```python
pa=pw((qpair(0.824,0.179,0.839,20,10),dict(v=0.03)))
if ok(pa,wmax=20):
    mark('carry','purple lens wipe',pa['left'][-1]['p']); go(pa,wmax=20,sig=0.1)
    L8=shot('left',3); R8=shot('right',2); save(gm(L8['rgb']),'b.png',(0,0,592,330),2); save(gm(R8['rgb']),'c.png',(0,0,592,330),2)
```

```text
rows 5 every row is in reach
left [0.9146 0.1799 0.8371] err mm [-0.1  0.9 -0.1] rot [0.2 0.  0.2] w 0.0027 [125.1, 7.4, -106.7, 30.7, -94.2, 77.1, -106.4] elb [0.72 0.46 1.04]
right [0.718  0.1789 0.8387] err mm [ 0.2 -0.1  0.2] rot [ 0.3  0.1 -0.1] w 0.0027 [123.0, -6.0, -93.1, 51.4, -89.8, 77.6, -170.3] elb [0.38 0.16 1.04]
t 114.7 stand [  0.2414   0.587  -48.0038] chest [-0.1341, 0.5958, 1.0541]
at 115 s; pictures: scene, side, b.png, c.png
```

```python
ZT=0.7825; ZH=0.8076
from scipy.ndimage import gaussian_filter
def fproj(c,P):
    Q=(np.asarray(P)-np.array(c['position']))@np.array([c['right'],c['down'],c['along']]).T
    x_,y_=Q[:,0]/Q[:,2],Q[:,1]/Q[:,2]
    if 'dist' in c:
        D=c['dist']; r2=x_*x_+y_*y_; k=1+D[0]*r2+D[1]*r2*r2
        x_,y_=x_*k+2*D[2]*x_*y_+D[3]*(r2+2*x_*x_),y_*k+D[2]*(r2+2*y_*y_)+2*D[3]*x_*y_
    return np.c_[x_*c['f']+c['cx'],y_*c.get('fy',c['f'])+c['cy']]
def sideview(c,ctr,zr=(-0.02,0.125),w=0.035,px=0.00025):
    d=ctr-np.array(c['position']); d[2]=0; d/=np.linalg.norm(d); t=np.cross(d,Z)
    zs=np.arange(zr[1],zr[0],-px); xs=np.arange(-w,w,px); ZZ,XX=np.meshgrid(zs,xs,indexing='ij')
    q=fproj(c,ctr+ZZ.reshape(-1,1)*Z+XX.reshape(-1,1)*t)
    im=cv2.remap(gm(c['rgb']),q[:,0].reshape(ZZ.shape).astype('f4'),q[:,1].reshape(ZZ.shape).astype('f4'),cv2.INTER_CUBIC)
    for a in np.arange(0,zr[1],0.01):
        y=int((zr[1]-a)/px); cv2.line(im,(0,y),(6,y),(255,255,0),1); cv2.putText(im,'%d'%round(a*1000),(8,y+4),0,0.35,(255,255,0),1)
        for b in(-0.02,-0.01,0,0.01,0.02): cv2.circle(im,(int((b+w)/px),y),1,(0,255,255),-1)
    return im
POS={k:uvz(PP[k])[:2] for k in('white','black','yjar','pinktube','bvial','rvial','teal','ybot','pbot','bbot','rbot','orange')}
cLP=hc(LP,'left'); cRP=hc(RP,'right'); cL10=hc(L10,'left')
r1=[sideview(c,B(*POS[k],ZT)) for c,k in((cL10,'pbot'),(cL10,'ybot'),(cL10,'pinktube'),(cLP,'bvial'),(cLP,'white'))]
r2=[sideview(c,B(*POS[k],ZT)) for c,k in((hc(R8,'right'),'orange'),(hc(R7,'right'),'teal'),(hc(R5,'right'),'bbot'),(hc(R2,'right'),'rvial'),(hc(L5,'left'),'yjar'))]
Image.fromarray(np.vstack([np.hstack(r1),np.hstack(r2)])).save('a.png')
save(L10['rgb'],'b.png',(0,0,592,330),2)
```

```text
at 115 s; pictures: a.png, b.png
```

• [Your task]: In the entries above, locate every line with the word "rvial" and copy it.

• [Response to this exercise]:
POS={k:uvz(PP[k])[:2] for k in('white','black','yjar','pinktube','bvial','rvial','teal','ybot','pbot','bbot','rbot','orange')}
r2=[sideview(c,B(*POS[k],ZT)) for c,k in((hc(R8,'right'),'orange'),(hc(R7,'right'),'teal'),(hc(R5,'right'),'bbot'),(hc(R2,'right'),'rvial'),(hc(L5,'left'),'yjar'))]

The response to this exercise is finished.